Kaitan kepesertaan JKN dengan pelayanan publik merupakan amanat Pasal 17 ayat 1 dan ayat (2c) UU BPJS, yang dioperasionalkan dalam PP No. 86 tahun 2013 dan Inpres no. 1 Tahun 2022. Sanksi ini bertujuan agar seluruh rakyat Indonesia dijamin oleh Program JKN. Diharapkan tidak ada lagi masyarakat yang mengalami kesulitan pembiayaan ketika mengalami sakit. Kepesertaan wajib dan gotong royong merupakan dua dari sembilan prinsip sistem jaminan sosial nasional.
Dengan kepesertaan wajib maka seluruh rakyat bergotong royong membiayai pelayanan kesehatan bagi masyarakat yang sedang sakit. Bagi masyarakat yang tidak mampu, iurannya dibayar Pemerintah. Inpres no. 1 Tahun 2022 ini tidak hanya mengatur tentang kepesertaan, tetapi juga mendorong peningkatan pelayanan dan pembiayaan JKN. Pembiayaan JKN yang sejak tahun pertama hingga keenam mengalami defisit, di tahun ketujuh dan kedelapan mencatatkan surplus. Sehingga di akhir 2021 posisi aset bersih DJS (dana jaminan sosial) sebesar Rp39,45 triliun, masuk kategori sehat dan mampu memenuhi 4,83 bulan estimasi pembayaran klaim ke depan.

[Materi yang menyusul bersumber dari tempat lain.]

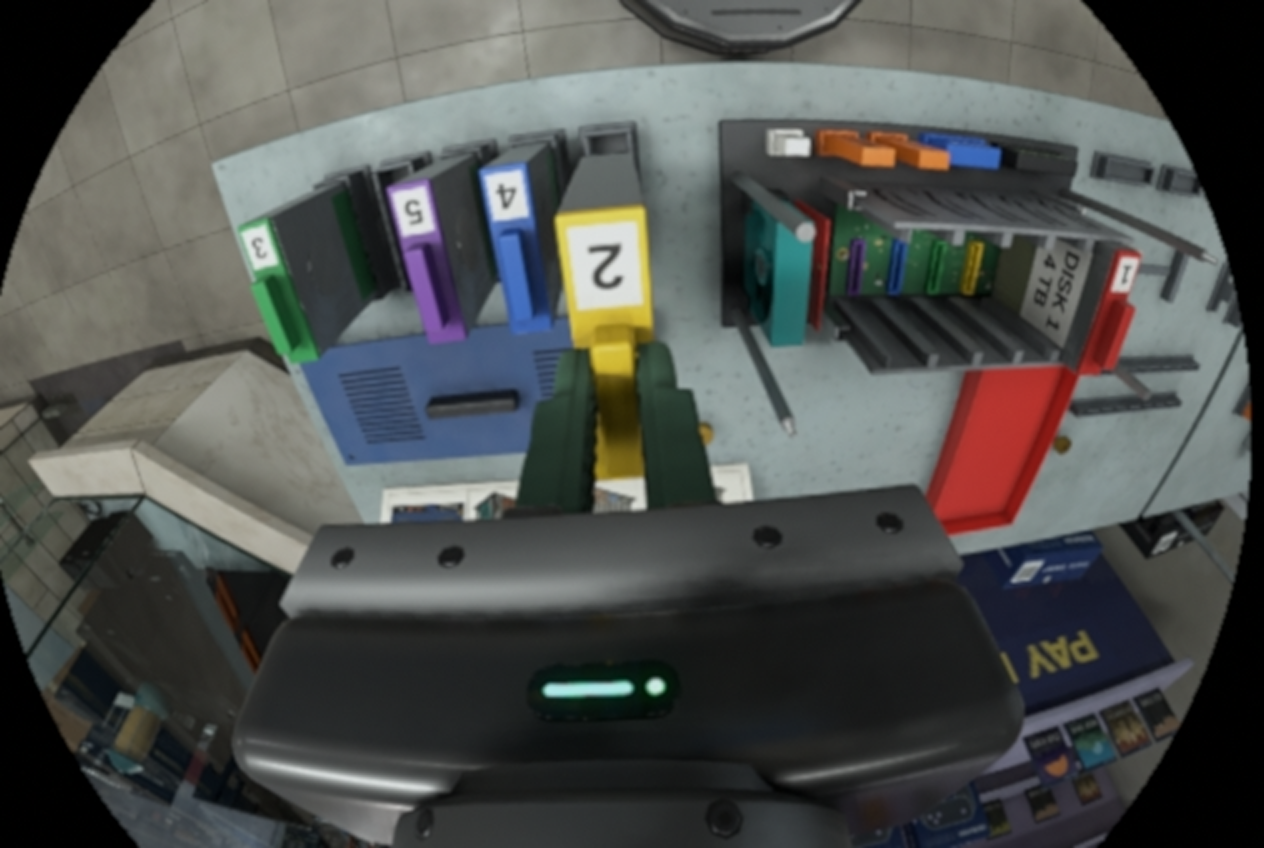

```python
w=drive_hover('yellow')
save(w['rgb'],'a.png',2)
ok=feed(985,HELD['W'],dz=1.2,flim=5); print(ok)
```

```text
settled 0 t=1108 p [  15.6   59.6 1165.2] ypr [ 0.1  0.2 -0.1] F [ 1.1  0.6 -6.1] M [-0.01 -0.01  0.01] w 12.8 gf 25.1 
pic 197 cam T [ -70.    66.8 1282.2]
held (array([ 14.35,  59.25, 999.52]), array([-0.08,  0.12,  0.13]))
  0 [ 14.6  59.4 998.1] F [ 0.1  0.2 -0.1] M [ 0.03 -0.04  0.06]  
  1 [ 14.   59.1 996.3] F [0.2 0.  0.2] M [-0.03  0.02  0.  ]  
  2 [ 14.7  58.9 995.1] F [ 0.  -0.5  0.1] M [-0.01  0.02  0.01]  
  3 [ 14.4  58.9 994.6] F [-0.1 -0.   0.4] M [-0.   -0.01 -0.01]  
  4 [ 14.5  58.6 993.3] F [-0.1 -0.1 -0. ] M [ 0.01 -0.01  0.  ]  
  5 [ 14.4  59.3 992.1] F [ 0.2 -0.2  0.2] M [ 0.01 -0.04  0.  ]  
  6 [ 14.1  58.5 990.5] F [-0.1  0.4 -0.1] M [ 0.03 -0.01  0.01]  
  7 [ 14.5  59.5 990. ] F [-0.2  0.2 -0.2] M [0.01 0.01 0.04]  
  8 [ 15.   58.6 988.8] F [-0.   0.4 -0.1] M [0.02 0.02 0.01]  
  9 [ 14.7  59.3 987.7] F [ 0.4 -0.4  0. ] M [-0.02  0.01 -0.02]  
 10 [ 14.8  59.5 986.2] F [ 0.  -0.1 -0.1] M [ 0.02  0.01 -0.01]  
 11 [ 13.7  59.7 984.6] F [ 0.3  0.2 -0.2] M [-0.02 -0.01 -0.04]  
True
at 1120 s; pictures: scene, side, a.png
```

Dengan posisi aset bersih ini, pembayaran klaim pelayanan ke RS berjalan lancar, dan malahan BPJS Kesehatan mampu memberikan uang muka pelayanan kesehatan kepada RS sesuai Peraturan Direksi No. 55 Tahun 2021. Per akhir Desember 2021 sudah 196 RS yang mendapatkan uang muka dengan total Rp421,76 miliar.
Kemampuan pembiayaan seyogyanya diikuti oleh peningkatan kepesertaan dan pelayanan secara signifikan. Kepesertaan aktif JKN terus menurun dalam dua tahun terakhir ini, sementara kepesertaan nonaktif bertambah. Peserta nonaktif adalah peserta yang tidak bayar iuran sehingga tidak mendapatkan layanan JKN.
Peserta nonaktif per 31 Desember 2019 berjumlah 20.189.126 orang, naik menjadi 24.591.275 orang di akhir 2020, dan naik 100% lebih di 7 Februari 2022 menjadi 48.723.718 orang. Angka ini menunjukkan semakin banyak rakyat Indonesia yang tidak mendapat layanan JKN. Peserta nonaktif ini didominasi oleh peserta penerima bantuan iuran (PBI) yang dinonaktifkan Kementerian Sosial atau Pemda, dan peserta bukan penerima upah (peserta mandiri).
Kepesertaan nonaktif ini berpotensi terus meningkat. Paling tidak ada dua hal yang mendukungnya, yaitu, pertama, kebijakan Pemerintah menurunkan kepesertaan PBI di 2022 hingga 2024, seperti yang tertuang dalam Surat Menteri Perencanaan Pembangunan Nasional/Kepala Bappenas tertanggal 26 Juli 2021.
Kedua, rencana penerapan kelas rawat inap standar di 2023 yang akan berdampak pada penetapan iuran baru kelas mandiri, berkisar Rp50 ribu-Rp75 ribu. Iuran baru ini berarti kenaikan iuran bagi peserta mandiri kelas 3, yang saat ini membayar Rp35 ribu per bulan.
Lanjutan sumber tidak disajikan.